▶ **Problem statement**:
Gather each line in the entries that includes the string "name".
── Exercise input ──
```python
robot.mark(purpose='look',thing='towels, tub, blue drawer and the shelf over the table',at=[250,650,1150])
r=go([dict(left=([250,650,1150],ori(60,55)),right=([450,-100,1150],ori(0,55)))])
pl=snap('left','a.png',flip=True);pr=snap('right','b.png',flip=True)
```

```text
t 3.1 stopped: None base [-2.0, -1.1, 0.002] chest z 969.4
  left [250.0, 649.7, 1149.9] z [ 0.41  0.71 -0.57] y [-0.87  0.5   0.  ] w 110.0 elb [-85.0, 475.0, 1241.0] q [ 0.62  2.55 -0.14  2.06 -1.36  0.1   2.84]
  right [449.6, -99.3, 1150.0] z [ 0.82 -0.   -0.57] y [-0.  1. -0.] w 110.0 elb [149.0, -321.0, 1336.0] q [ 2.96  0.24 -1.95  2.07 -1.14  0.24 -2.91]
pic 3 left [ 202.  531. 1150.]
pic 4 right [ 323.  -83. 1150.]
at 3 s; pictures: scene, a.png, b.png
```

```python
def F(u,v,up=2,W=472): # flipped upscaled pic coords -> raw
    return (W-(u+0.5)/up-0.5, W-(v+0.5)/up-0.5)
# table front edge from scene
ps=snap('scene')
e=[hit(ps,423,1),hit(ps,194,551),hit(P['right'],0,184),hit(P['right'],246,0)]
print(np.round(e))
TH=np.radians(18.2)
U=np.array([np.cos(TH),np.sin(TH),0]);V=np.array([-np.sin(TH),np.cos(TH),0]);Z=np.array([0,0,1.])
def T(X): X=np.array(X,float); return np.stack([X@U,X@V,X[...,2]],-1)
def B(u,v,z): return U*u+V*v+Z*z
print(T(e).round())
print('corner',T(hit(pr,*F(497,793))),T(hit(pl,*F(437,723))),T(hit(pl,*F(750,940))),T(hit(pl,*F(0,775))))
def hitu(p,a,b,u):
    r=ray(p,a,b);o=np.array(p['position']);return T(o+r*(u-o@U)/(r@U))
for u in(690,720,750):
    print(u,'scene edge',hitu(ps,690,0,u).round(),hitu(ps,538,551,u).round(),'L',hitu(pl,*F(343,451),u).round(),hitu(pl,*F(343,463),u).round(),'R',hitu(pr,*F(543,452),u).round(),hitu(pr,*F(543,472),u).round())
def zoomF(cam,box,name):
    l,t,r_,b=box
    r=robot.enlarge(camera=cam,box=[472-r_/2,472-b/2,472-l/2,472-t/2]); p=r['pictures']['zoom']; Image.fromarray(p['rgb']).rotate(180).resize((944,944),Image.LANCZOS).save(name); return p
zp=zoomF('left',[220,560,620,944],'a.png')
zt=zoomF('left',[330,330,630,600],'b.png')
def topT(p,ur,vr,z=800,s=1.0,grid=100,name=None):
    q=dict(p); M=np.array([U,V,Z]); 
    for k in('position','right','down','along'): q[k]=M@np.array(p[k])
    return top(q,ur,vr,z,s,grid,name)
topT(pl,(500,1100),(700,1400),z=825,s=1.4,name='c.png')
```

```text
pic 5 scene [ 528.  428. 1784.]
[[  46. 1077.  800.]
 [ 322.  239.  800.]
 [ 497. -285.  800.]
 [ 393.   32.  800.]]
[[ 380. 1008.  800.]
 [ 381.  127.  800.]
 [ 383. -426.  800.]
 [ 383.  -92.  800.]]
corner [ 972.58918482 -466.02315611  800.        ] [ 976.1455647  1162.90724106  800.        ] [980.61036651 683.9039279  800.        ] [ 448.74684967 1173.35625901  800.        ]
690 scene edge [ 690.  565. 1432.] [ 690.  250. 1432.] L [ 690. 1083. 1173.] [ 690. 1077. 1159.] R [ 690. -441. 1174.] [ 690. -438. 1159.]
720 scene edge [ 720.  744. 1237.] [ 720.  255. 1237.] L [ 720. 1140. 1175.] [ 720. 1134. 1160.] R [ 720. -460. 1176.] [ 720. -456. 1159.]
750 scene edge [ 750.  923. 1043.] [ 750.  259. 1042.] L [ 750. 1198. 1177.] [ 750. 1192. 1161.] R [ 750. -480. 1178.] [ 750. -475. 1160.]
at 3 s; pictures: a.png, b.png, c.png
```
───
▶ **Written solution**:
def zoomF(cam,box,name):
    r=robot.enlarge(camera=cam,box=[472-r_/2,472-b/2,472-l/2,472-t/2]); p=r['pictures']['zoom']; Image.fromarray(p['rgb']).rotate(180).resize((944,944),Image.LANCZOS).save(name); return p
def topT(p,ur,vr,z=800,s=1.0,grid=100,name=None):
    return top(q,ur,vr,z,s,grid,name)
topT(pl,(500,1100),(700,1400),z=825,s=1.4,name='c.png')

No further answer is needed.